У разъезда Навашино была одноколейка, по которой с удовольствием гуляла молодежь. Чаще других по ней прогуливался со своей сестрой паренек Ваня Козловский. Они пели дуэтом «Вечерний звон», «Мне всё равно, любить или нет», украинские песни. Однажды мы с моим молодым человеком Сережей оказались позади них и стали подпевать. У Вани был тенор, у его сестры – меццо-сопрано, у меня – лирическое сопрано, а у Сережи – баритон. И вот мы вчетвером стали каждый вечер прогуливаться и петь. Вокруг нас собирались местные жители и с удовольствием слушали. А потом Козловские куда-то уехали, и лишь через несколько лет, уже в Москве, я услышала голос замечательного тенора Ивана Семеновича Козловского.
– Потом вы с ним встретились в фильме «И жизнь, и слезы, и любовь»…
– И даже не поговорили.
– Почему?
– Я так и не поняла, узнал он меня или нет. А может, не хотел узнавать – не знаю. Когда режиссер Николай Губенко предложил, чтобы все актеры спели с ним «Ревет и стонет Днепр широкий», Козловский задержал взгляд лишь на мне и долго-долго смотрел мне в глаза, как бы спрашивая: «Кто ты?» Но я почему-то ему не напомнила. Очевидно, испытывала к нему антипатию: уж очень он был важен и недоступен.
– Капитолина Ивановна, а как сложилась судьба ваших родных?
– Старший брат Виктор еще до революции уехал учиться в Москву на врача. Александр окончил юнкерское училище и как белый офицер был расстрелян без суда и следствия на перроне Ярославского вокзала. Он со своей гордостью и безрассудством ни от кого не прятался, вот и попал в руки своих классовых врагов. Клавдия, выйдя замуж, уехала в Ростов-на-Дону. Когда мы еще жили в Навашине, папу вызвали в другую губернию, где вспыхнула какая-то эпидемия.
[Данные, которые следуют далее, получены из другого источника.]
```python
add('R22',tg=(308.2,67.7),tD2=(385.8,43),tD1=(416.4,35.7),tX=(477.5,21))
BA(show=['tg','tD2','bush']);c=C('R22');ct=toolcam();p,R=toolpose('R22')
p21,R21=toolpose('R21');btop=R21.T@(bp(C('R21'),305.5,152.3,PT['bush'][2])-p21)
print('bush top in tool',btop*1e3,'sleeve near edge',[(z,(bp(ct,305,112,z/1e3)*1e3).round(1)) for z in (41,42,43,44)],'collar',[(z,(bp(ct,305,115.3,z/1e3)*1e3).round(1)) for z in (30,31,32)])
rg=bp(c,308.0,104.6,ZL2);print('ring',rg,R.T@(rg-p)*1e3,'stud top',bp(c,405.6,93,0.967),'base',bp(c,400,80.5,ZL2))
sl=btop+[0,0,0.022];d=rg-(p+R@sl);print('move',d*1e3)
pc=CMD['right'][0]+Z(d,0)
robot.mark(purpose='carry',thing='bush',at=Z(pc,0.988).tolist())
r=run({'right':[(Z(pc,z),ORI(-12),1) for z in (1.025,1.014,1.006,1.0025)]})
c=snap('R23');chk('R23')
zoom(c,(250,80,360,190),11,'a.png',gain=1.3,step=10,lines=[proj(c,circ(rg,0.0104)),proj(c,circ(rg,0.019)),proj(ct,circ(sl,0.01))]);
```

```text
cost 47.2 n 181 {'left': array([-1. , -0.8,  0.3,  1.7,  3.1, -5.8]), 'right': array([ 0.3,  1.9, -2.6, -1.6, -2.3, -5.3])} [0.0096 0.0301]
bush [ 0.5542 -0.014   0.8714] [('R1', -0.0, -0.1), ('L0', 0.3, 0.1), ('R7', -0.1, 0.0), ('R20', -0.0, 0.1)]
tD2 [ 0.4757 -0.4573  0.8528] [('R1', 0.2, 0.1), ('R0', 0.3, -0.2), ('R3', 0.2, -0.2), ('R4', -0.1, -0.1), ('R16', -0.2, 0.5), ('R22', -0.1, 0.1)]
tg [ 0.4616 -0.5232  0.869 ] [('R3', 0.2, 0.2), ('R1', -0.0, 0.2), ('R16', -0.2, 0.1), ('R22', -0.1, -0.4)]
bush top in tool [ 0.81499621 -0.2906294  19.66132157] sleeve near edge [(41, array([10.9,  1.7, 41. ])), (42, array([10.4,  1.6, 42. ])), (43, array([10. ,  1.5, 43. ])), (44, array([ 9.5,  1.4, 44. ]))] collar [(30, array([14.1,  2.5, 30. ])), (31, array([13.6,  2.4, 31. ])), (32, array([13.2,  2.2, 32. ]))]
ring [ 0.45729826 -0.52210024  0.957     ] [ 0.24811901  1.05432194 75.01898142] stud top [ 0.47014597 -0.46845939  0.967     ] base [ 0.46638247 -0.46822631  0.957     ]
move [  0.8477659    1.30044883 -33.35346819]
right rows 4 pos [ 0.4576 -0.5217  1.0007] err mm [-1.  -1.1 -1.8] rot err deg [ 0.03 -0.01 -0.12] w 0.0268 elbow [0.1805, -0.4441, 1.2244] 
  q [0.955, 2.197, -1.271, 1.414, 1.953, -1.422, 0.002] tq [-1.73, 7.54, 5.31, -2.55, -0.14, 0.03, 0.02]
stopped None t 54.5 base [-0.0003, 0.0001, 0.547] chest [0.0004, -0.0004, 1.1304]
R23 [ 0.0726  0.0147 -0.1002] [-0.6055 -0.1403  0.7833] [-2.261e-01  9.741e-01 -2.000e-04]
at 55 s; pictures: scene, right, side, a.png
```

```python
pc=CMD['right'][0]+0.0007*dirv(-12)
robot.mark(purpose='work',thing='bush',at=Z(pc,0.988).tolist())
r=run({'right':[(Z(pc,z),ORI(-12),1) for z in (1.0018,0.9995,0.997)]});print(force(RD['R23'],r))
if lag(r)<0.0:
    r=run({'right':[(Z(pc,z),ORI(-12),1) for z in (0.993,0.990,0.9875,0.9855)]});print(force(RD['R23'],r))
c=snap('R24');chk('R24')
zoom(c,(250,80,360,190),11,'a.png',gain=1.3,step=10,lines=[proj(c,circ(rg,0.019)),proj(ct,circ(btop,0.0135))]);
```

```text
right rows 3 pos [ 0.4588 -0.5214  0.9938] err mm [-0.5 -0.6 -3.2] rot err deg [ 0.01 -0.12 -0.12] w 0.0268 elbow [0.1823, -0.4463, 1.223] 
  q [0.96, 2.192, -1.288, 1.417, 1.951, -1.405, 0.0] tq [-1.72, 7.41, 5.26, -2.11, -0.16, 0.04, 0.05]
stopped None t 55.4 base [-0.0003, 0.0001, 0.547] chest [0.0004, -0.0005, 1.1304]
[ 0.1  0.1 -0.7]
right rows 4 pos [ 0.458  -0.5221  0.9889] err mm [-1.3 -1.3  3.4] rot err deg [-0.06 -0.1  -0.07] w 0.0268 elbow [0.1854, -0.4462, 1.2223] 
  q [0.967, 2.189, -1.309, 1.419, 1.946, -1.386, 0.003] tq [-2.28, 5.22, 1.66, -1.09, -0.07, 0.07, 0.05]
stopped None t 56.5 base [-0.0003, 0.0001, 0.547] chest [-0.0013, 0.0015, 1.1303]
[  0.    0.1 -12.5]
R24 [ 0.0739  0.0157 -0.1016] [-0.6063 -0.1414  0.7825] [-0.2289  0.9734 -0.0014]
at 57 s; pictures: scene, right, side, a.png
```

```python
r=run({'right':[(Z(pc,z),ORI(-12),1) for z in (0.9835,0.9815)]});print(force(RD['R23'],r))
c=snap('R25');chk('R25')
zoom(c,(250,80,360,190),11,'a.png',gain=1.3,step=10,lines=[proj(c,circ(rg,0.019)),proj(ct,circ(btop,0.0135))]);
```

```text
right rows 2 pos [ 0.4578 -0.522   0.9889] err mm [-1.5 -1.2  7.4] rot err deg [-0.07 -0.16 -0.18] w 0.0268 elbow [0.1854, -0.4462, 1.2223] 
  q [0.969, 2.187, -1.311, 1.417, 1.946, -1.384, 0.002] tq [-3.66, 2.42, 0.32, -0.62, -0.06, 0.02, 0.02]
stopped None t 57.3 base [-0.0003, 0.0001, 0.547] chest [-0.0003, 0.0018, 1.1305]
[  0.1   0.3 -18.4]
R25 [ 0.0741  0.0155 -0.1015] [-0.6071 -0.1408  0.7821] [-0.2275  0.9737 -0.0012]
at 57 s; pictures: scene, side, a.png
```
Там он и умер. И в 1921 году мы с мамой уехали к дяде под Ярославль. Хутор находился в лесу в трех верстах от ближайшей деревни. Там я с удовольствием работала в поле вместе с дядей и его семьей. Научилась и жать, и косить, и запрягать лошадей, и доить коров. Мамочка вместе с тетей шила платья деревенским красавицам. Никакая междоусобная война не коснулась этого местечка. Крестьяне дядю очень любили.
– Вы не торопились замуж?
– Я никогда не была красивой. Занятной разве что. Две косички по бокам – и ничего особенного. А тут вдруг влюбился в меня сын мельника. Ваня Карабанов. Красивый парень, глаза – как угли. У него невеста была – красавица Дуня, дочь богатого кулака. Свадьба была назначена на осень. А он ее разлюбил и полюбил меня, ходил за мной по пятам. Отец стал его бить, потому что он совсем забросил работу на мельнице. И вот поздней осенью, когда погода была совсем плохой и я уже не ходила на работу в соседнее село, тетя сообщила, что сейчас к нам придут гости. Меня попросили надеть красивое платьице. Мама тихо плакала. Вдруг в дом входят Ваня и сам мельник Иван Иванович. Мужчина лет сорока пяти, еще красивей, чем Ваня.